日本でも保険適用外の先進医療などを受ける場合は混合診療が受けられないため、歯科以外ではすべての治療が全額負担となる場合があるが、先進医療は金持ちだけが受けるもので、一般人で金がないからがん治療を諦めるとか聞いたことがない。国民皆保険であるし、保険料が安いうえ、保険でカバーされる治療も多種多様だ。手術費や治療費が高額になったとしても、高額医療費制度があるために月々の負担が数万円で済むことが多い。月々数百万円の支払いが必要になることなどまずない。

ドラマでは、主人公の義弟が麻薬取締官をしており、麻薬カルテルの男に銃撃されて入院する。撃たれた影響で下半身が不自由になるのだが、歩けるようになるためのリハビリにも保険の壁があった。保険で適用されるリハビリは週に2回だけ。いい療法士のリハビリを毎日受けるのは保険でカバーされないため、とても一般家庭では支払えないような額の費用が必要になる。
とんでもない話ではないか。

アメリカでは金がなければ満足に治療もリハビリも受けられない。金持ちでなければ病気も怪我もできないわけだ。「ブレイキング・バッド」はアメリカのこんなクソみたいな医療制度を教えてくれる。つくづく日本に生まれてよかったと思える。

TPPにアメリカが参加したり、日米FTAが締結されるようなことになると一番危惧されるのがこの医療制度の違いだ。トランプ大統領のアホな態度を見れば分かる。トランプは関税ゼロでも日本でアメリカ車が売れないのは、車検やディーラーなどの制度が非関税障壁になっているからとして日本を批判していた。売れないのはアメ車の性能の問題なのに、日本の制度の問題だとした。
同じように、アメリカの民間保険会社が日本市場に参入できないのは日本の国民皆保険制度だと言い出しかねない。

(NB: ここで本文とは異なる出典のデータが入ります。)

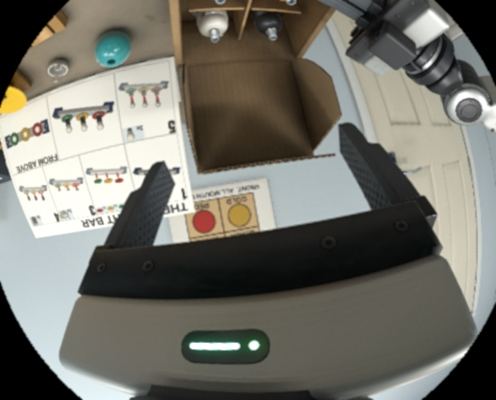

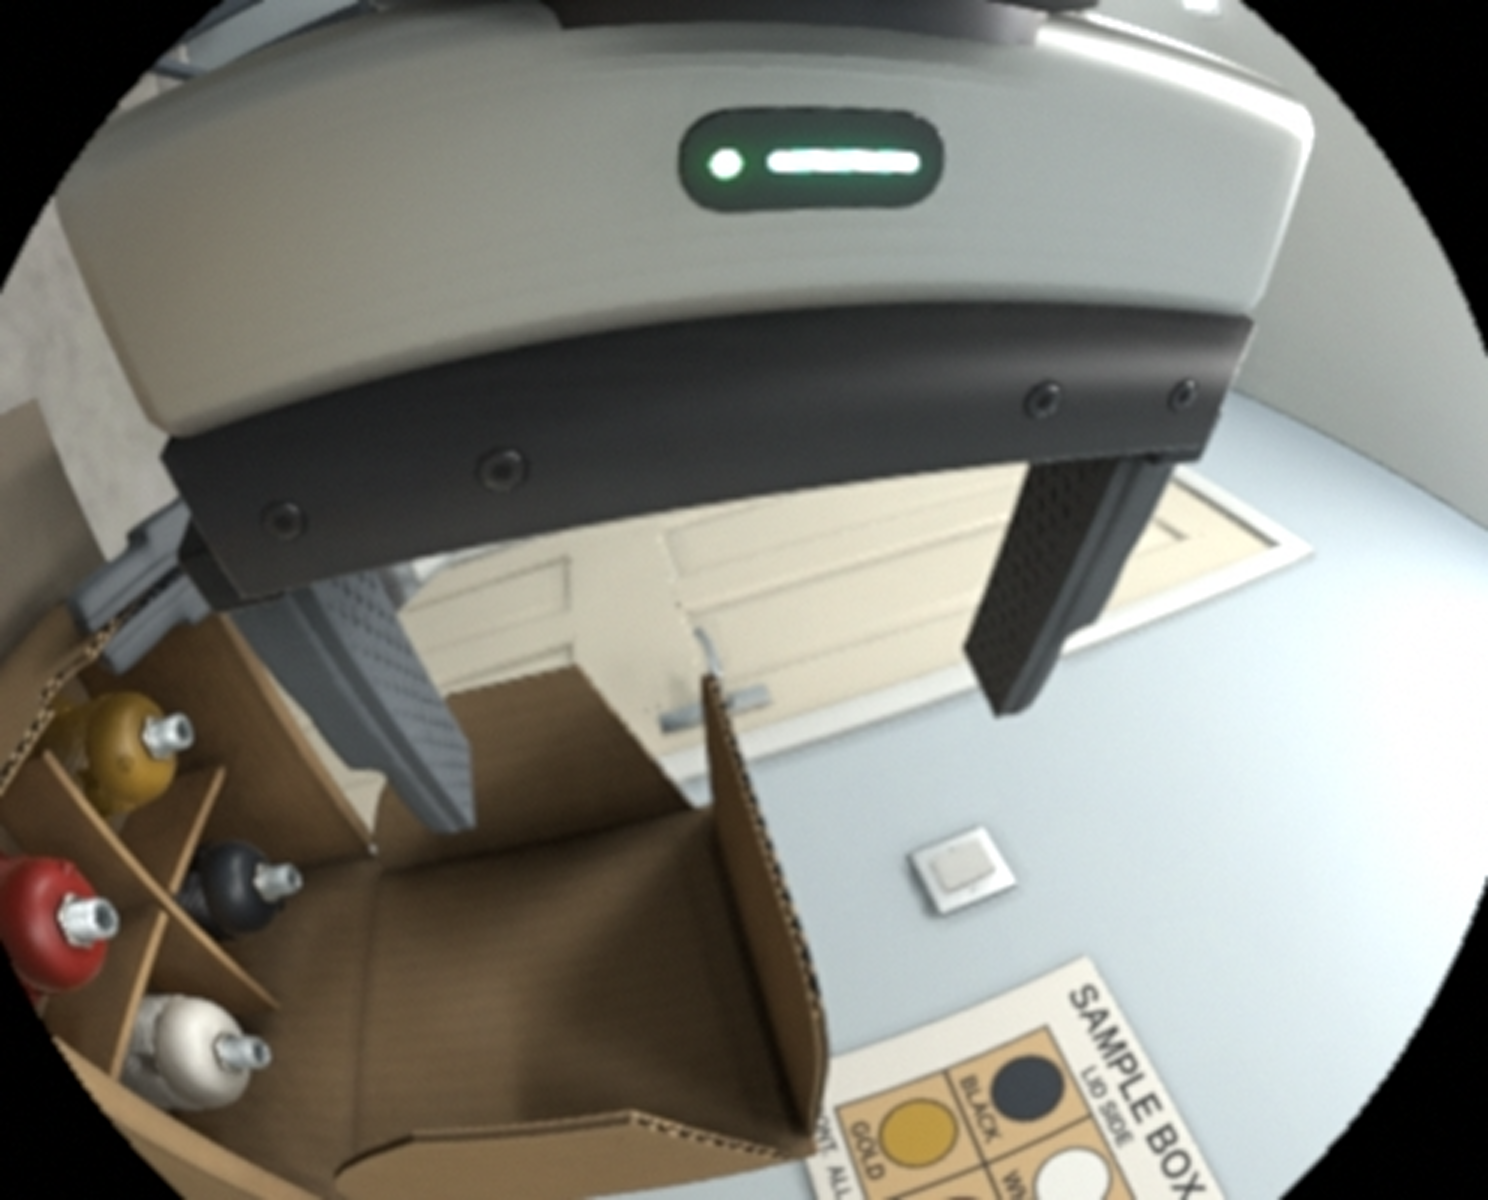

また、日本の薬価は厚生労働省が決定するのだが、これもアメリカの製薬会社から不満が出るに決まっている。アメリカの薬価は日本と比べて信じがたいほど高額だが、企業の希望が通るからであって、日本がアメリカの基準に合わされてしまうと大変なことになる。
また、ジェネリック医薬品も知的財産権の条項に引っかかり、販売が難しくなると見られている。

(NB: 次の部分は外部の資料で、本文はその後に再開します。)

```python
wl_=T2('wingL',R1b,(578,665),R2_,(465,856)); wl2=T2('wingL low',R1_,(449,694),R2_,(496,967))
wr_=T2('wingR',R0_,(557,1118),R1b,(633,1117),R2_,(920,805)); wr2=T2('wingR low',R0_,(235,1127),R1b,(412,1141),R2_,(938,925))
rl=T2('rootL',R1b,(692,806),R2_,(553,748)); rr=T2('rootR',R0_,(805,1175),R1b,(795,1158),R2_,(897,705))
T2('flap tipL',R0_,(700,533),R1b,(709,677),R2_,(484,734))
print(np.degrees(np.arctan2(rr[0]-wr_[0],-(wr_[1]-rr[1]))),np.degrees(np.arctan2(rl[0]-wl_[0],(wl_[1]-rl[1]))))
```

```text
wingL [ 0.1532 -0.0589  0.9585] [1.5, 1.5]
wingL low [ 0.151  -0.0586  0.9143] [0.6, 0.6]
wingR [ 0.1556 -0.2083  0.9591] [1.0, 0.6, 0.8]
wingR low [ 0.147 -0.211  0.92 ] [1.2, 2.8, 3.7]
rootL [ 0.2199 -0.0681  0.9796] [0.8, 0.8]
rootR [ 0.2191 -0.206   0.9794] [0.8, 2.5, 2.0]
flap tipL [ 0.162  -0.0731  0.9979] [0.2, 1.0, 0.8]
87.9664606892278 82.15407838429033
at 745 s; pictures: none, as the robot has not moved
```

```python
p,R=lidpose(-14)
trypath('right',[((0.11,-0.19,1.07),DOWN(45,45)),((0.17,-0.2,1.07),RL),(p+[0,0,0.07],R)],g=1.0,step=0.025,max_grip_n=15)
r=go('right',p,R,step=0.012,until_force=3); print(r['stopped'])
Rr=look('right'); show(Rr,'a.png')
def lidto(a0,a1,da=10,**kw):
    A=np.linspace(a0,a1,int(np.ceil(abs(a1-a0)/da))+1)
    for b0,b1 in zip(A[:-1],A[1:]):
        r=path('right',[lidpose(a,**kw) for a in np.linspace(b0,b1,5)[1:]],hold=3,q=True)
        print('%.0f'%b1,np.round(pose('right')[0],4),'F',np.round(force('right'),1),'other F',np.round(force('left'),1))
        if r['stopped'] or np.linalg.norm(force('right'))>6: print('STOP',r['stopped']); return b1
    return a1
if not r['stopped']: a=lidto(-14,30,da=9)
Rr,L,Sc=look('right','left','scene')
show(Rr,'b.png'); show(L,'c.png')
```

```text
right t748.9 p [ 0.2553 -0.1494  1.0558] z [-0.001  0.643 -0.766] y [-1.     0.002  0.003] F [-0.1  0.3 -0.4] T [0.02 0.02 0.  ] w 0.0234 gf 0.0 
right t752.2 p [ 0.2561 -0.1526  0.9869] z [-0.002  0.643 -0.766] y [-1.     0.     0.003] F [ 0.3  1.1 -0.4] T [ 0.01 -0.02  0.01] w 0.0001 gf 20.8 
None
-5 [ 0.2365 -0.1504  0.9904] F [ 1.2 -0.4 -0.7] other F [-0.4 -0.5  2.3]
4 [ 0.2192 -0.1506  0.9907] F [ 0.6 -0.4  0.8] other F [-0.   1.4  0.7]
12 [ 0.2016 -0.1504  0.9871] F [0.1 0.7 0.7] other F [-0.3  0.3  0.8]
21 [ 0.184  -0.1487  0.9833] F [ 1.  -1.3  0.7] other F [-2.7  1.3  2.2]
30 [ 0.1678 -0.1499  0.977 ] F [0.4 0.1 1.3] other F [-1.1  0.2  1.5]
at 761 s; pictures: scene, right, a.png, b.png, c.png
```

安倍首相はアメリカとのFTA締結を目論んでいるような感があるが、農業分野のみならず、医療の観点からも望ましくないように思えてならない。アメリカのような国はジャイアン的振る舞いをやめられず、自分たちの基準に他国が合わせるべきだと考えてしまう。特にトランプなどその典型だろう。

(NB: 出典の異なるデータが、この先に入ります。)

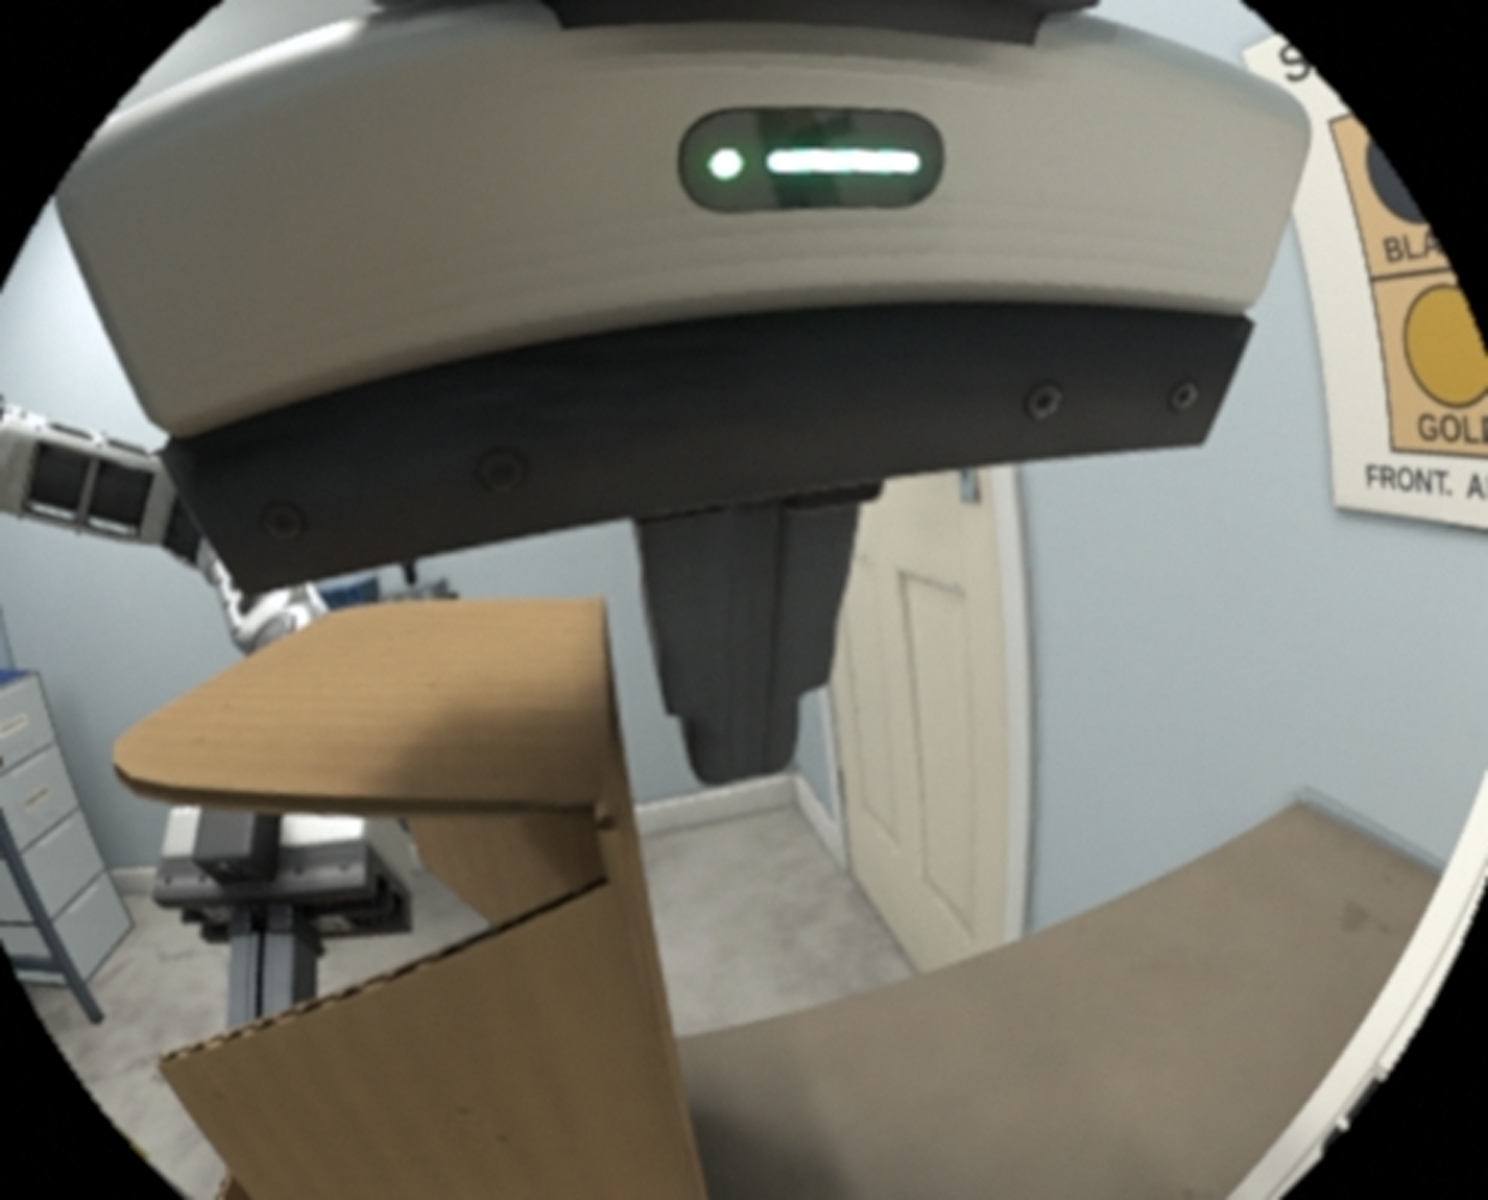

芸人のピース綾部のように、アメリカに憧れ、アメリカに住みたい、アメリカに永住したいと思う人が多いようだが、正直アメリカのどこがいいのかと思ってしまう。私は数年来高血圧の治療を受け、2か月ごとに8000円支払っていた医療費がジェネリック医薬品の適用で3300円になった。父親は心臓病や食道がんを患って、高額医療費制度の恩恵を賜った。
3割負担でジェネリックもあり、負担の上限もある日本の医療制度のありがたさを実感した以上、アメリカの医療制度なんかまっぴらゴメンだ。

高校教師ががん治療を受けられなくて覚醒剤製造に乗り出すドラマなんぞ、アメリカでしか誕生しえないだろう。
そんな国に生まれなくてよかった。対岸の火事はただ眺めるに限る。